An Ohio entrepreneur who imports sneaker accessories is trying to recover roughly $25,000 in duties after the U.S. Supreme Court ruled in February that President Donald Trump’s broad “emergency” tariffs were not authorized under the International Emergency Economic Powers Act. U.S. Customs and Border Protection opened an online claims system on April 20, but trade attorneys and policy analysts say the process remains paperwork-heavy and could leave some refund money unclaimed.
An Ohio small-business owner who imports sneaker accessories is attempting to reclaim tariff payments after a major Supreme Court decision narrowed the president’s authority to impose sweeping import duties under an emergency powers law.
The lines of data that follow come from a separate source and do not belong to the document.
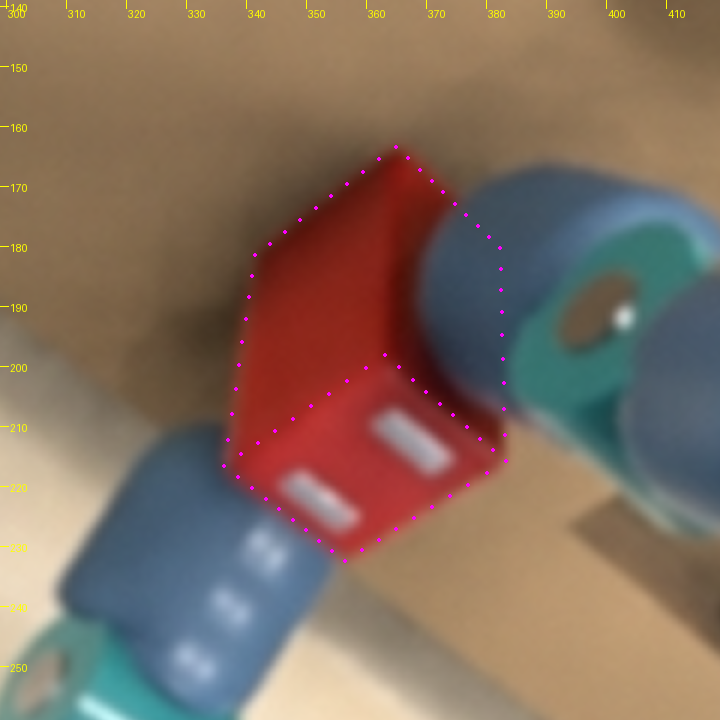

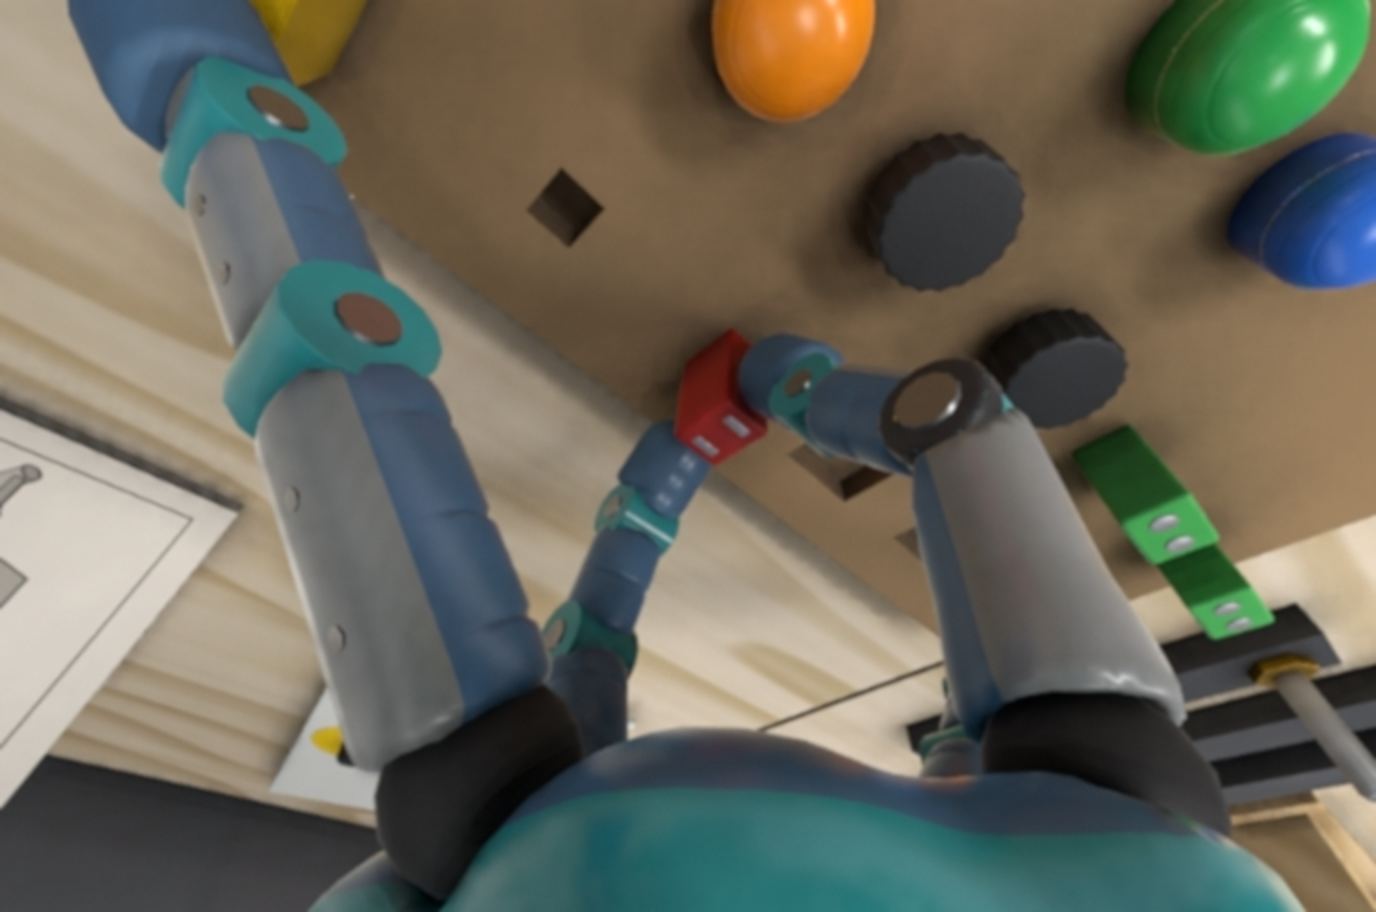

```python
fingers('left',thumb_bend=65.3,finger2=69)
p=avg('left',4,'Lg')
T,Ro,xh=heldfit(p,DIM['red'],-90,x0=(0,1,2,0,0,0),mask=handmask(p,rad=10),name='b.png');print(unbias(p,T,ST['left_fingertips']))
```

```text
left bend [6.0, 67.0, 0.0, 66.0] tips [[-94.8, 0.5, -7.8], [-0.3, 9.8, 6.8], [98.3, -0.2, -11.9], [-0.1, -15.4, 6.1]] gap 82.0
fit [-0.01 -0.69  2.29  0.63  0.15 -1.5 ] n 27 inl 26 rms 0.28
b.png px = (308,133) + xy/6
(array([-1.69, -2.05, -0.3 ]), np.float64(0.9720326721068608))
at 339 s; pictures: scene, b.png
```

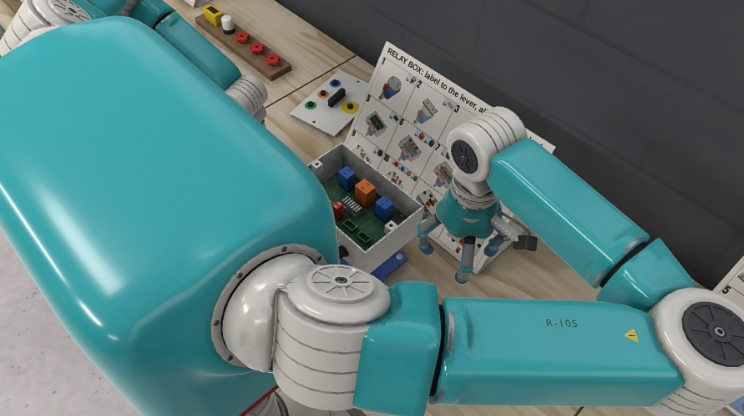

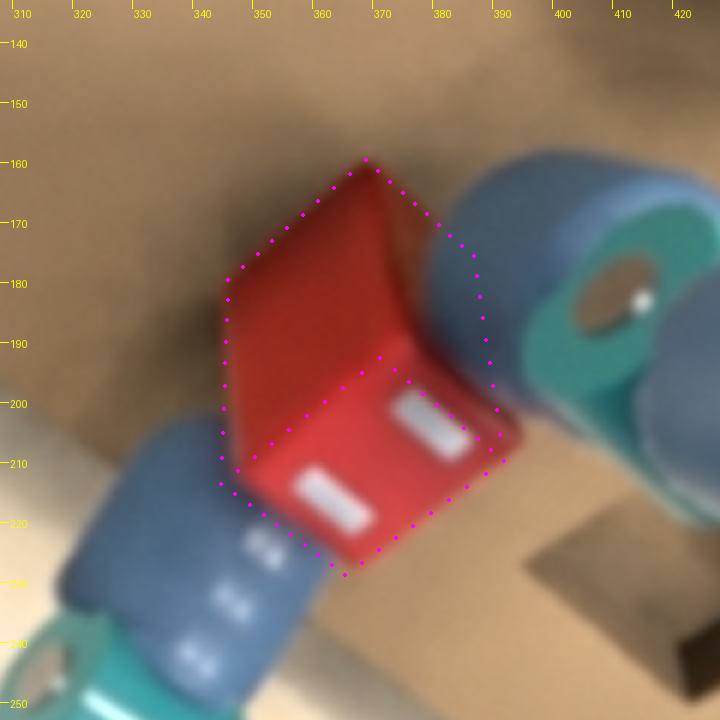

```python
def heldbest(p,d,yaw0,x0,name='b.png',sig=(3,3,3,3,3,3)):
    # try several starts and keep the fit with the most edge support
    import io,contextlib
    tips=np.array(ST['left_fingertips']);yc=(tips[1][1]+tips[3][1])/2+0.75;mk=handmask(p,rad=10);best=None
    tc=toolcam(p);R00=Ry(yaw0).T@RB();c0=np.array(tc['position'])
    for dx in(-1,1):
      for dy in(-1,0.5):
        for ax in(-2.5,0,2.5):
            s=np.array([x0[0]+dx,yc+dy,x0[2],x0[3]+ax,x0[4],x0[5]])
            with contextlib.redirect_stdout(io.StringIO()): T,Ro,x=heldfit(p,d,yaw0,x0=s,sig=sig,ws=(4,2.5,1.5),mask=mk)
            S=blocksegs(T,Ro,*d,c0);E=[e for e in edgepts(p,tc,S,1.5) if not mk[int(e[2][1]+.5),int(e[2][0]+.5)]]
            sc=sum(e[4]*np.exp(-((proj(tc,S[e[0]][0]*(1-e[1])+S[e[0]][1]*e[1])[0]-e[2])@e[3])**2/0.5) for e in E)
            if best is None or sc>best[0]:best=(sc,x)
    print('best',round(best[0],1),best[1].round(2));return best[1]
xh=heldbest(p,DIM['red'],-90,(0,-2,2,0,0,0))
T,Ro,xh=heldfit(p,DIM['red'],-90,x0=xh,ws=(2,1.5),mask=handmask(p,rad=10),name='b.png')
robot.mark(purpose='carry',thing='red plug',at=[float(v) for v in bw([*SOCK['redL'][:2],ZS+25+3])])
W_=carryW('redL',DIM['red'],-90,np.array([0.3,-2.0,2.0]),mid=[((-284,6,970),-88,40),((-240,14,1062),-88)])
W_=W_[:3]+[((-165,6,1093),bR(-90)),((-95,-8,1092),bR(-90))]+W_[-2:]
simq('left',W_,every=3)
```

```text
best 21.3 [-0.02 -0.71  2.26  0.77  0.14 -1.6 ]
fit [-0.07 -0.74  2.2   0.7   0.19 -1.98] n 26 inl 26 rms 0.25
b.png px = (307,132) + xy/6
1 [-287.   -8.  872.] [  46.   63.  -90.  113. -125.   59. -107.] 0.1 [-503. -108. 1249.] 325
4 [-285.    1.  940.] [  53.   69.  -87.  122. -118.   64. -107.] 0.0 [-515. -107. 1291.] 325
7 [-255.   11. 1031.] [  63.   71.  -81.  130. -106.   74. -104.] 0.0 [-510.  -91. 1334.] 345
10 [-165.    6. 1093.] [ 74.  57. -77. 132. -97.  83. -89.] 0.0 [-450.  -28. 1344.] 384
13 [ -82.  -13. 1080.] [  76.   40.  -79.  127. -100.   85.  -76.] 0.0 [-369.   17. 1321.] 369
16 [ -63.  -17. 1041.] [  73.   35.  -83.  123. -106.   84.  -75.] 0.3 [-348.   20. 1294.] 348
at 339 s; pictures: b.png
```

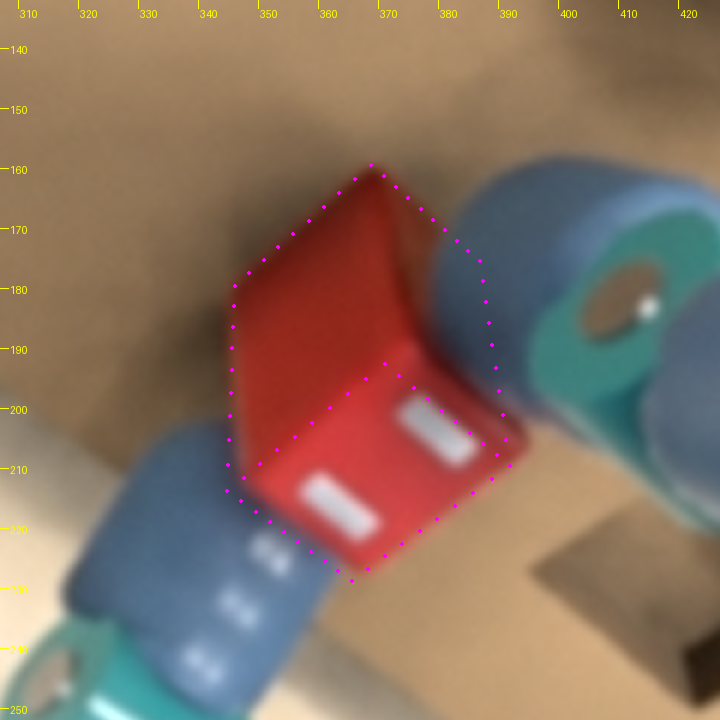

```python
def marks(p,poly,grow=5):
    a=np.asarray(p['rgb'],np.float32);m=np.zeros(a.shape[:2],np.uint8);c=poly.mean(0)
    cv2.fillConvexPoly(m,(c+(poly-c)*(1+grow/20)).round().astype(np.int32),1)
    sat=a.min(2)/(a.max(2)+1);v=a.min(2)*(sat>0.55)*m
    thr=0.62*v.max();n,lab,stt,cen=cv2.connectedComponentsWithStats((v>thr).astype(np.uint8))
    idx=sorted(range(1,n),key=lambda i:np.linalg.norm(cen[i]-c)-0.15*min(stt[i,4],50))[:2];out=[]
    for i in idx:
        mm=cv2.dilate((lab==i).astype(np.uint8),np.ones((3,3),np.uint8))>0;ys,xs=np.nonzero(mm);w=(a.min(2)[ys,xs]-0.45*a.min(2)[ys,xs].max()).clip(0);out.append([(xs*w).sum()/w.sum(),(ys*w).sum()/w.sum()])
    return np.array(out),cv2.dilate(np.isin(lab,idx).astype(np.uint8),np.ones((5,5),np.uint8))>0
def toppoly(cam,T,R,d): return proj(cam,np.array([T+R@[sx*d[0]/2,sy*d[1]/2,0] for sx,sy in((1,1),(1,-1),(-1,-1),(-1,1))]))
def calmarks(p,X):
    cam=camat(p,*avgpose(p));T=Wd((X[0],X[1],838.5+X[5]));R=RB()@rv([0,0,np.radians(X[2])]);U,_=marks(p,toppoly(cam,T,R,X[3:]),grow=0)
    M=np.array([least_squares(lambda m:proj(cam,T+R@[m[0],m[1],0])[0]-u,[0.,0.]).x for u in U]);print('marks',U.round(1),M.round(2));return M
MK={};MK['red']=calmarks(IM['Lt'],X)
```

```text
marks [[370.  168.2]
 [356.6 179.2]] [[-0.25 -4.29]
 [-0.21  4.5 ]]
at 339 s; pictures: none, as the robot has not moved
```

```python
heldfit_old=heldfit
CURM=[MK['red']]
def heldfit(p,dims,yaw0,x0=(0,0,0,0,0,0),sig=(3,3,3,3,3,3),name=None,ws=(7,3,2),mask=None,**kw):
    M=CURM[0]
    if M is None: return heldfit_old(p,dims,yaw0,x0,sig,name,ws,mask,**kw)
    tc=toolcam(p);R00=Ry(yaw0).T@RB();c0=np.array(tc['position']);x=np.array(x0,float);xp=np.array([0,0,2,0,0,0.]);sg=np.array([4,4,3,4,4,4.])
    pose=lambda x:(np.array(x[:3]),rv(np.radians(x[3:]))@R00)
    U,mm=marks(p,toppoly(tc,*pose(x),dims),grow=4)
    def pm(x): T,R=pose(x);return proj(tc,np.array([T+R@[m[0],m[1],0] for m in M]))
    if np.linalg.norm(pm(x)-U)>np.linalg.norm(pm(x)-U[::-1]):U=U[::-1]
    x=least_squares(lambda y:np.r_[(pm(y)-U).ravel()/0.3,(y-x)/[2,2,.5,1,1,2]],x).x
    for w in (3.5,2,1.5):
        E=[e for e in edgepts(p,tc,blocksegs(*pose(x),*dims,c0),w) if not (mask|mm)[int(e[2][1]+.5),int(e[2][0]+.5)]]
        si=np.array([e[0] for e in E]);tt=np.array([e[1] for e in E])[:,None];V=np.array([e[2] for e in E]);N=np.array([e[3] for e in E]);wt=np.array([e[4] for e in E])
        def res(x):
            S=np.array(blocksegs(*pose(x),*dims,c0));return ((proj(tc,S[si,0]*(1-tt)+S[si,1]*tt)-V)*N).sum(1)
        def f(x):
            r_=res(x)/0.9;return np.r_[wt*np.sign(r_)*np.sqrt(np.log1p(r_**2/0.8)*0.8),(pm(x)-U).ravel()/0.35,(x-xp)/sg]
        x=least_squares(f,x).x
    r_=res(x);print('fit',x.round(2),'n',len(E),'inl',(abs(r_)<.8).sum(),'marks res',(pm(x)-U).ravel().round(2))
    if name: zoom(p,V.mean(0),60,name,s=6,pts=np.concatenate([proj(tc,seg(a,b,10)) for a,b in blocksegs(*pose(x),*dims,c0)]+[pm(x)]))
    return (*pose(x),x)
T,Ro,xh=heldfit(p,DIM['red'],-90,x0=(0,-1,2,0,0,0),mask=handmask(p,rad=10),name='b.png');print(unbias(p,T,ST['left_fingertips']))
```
The Supreme Court ruled on Feb. 20, 2026, that tariffs imposed under the International Emergency Economic Powers Act (IEEPA) were unlawful. The decision set the stage for what government filings and trade groups describe as a large-scale refund effort affecting hundreds of thousands of importers and well over $100 billion in collected duties.
To begin processing refund requests, U.S. Customs and Border Protection (CBP) opened an online claims pathway on April 20, 2026, using a tool called the Consolidated Administration and Processing of Entries (CAPE) within CBP’s Automated Commercial Environment system. Importers of record—or licensed customs brokers acting for them—can submit declarations seeking refunds for eligible IEEPA-based duties.
For small importers, the mechanics of the refund process can be challenging. Richard Brown, who runs Proof Culture in Ohio, said he is pursuing a refund he estimates at up to $25,000, and described spending significant time gathering and digitizing import records and invoices. In voice memos and messages he recorded around the time of the ruling and later in early April, Brown expressed relief at the Supreme Court decision but also frustration with the work required to try to get the money back.
Trade lawyers and industry advocates have warned that refunds may not be automatic and that businesses could face delays, errors, or compliance concerns that slow payment. Reporting around the portal’s rollout described early technical hurdles for some users, including difficulties submitting declarations on the first day.
Policy analysts at the Cato Institute, which has closely tracked the litigation and refund mechanics, have argued that the structure and timing of the refund program could result in a meaningful share of the money never being returned—either because claims are burdensome, some importers lack complete documentation, or deadlines and phased processing leave gaps.
The refund process also unfolds alongside other tariffs that remain in place under separate legal authorities. Importers and their advisers have said companies must distinguish IEEPA-based duties potentially eligible for refunds from other tariffs—such as Section 232 duties on products including steel and aluminum—that are not affected by the Supreme Court ruling.
For Brown, the choice is practical as much as legal: he said pursuing the refund competes with day-to-day demands of running a small business, even as he views the money as meaningful to his company’s finances.